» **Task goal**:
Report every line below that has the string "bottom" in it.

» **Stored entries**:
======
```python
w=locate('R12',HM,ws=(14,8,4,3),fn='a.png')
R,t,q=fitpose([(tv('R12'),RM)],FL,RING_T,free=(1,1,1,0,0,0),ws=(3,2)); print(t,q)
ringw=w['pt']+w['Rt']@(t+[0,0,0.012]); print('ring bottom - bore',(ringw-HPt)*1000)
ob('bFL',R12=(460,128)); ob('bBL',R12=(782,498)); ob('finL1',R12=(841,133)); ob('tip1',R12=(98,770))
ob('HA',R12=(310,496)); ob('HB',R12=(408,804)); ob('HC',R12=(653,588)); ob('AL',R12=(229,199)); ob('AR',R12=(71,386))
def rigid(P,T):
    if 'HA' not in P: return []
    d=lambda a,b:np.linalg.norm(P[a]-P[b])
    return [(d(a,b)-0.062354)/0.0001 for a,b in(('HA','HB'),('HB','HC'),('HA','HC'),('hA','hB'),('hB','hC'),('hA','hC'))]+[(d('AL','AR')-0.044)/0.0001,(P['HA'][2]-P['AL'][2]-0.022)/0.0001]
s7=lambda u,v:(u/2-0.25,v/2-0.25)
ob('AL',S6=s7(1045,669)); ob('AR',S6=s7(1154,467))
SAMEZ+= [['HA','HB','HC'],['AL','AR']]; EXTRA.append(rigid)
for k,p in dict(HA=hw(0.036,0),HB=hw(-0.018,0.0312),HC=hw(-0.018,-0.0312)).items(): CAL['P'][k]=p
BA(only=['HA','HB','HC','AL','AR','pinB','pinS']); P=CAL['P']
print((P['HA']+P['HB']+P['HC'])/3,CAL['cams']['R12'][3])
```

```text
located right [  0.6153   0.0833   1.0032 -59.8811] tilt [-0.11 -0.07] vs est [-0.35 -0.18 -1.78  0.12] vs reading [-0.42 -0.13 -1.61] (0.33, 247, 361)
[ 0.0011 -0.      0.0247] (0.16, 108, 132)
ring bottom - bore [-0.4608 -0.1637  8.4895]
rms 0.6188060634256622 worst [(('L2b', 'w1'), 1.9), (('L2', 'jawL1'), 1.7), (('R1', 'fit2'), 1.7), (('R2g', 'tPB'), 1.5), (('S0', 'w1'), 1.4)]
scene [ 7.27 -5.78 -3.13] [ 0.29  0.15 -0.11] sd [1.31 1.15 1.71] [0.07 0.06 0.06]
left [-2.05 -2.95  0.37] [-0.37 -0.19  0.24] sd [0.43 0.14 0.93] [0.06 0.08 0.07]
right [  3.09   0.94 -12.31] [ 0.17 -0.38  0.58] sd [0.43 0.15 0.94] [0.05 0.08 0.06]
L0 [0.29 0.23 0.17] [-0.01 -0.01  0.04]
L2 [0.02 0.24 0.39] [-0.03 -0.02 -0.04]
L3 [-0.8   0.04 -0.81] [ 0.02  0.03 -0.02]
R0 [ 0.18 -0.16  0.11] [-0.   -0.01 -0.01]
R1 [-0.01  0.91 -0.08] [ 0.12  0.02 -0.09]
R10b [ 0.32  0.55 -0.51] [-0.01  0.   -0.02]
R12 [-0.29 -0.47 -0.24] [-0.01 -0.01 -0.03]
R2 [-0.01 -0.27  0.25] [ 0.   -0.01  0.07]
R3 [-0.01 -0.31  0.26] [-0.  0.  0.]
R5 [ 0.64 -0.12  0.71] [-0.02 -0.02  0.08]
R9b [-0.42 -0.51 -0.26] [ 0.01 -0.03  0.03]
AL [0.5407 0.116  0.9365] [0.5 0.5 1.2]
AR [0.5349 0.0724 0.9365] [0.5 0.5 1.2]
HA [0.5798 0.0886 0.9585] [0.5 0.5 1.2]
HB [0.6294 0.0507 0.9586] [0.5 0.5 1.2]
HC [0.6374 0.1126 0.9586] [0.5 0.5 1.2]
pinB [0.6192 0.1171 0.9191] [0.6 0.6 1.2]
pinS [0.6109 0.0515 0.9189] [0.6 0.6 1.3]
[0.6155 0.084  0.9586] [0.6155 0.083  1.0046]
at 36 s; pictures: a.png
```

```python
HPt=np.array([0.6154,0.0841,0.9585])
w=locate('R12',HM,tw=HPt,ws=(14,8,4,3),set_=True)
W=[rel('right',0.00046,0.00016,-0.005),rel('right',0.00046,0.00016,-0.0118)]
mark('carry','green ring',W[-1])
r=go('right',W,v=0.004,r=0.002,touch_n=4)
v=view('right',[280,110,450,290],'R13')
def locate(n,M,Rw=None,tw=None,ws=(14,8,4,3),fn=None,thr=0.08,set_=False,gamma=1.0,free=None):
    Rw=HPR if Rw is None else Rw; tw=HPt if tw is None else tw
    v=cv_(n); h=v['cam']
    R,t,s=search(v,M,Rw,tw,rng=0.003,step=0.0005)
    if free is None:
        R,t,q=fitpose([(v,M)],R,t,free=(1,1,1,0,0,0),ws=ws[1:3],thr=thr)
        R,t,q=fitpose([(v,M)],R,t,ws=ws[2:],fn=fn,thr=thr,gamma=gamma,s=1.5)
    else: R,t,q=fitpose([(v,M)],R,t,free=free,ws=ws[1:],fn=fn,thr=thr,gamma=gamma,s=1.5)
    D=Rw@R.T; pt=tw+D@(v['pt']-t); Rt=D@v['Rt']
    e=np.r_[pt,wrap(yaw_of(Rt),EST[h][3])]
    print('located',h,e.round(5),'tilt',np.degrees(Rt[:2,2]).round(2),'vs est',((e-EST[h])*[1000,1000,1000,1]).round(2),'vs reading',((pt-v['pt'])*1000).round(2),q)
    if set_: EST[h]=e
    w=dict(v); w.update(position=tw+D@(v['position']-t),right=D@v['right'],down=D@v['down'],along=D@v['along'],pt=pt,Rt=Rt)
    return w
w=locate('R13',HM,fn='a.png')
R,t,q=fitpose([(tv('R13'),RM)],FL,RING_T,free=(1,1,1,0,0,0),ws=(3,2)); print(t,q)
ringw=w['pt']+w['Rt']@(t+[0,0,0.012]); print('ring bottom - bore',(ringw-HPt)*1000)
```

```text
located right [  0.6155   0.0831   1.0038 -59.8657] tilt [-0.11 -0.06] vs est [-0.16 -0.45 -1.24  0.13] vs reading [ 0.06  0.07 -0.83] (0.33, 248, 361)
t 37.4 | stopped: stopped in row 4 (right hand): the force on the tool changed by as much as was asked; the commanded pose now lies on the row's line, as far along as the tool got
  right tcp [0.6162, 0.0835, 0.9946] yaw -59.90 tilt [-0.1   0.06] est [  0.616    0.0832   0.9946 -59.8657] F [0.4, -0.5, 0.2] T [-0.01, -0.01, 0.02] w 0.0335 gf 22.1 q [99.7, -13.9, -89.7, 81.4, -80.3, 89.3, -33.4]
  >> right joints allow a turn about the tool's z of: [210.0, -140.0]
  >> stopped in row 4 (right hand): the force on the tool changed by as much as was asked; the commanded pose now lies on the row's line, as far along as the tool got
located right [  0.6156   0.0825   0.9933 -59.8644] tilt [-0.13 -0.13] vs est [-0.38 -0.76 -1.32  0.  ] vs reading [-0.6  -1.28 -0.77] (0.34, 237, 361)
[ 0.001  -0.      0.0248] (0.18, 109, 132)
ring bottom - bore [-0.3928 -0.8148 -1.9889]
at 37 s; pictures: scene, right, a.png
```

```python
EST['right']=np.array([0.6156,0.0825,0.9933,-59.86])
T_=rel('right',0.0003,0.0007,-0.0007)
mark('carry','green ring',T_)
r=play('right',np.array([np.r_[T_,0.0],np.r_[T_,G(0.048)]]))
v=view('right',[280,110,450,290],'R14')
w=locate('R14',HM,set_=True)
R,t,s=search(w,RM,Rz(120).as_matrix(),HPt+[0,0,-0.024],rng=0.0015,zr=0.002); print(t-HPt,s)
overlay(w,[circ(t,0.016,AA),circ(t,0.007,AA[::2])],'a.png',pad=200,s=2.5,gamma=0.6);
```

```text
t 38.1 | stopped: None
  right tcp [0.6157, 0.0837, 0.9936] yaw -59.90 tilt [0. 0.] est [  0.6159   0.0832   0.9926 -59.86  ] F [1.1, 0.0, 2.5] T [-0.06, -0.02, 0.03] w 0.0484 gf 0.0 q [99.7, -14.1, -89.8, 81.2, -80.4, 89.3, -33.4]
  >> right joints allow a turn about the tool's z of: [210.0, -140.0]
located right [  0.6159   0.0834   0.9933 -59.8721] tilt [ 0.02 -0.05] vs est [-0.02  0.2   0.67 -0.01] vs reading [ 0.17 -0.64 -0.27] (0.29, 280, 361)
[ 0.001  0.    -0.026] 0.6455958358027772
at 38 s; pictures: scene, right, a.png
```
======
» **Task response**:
ringw=w['pt']+w['Rt']@(t+[0,0,0.012]); print('ring bottom - bore',(ringw-HPt)*1000)
ring bottom - bore [-0.4608 -0.1637  8.4895]
ringw=w['pt']+w['Rt']@(t+[0,0,0.012]); print('ring bottom - bore',(ringw-HPt)*1000)
ring bottom - bore [-0.3928 -0.8148 -1.9889]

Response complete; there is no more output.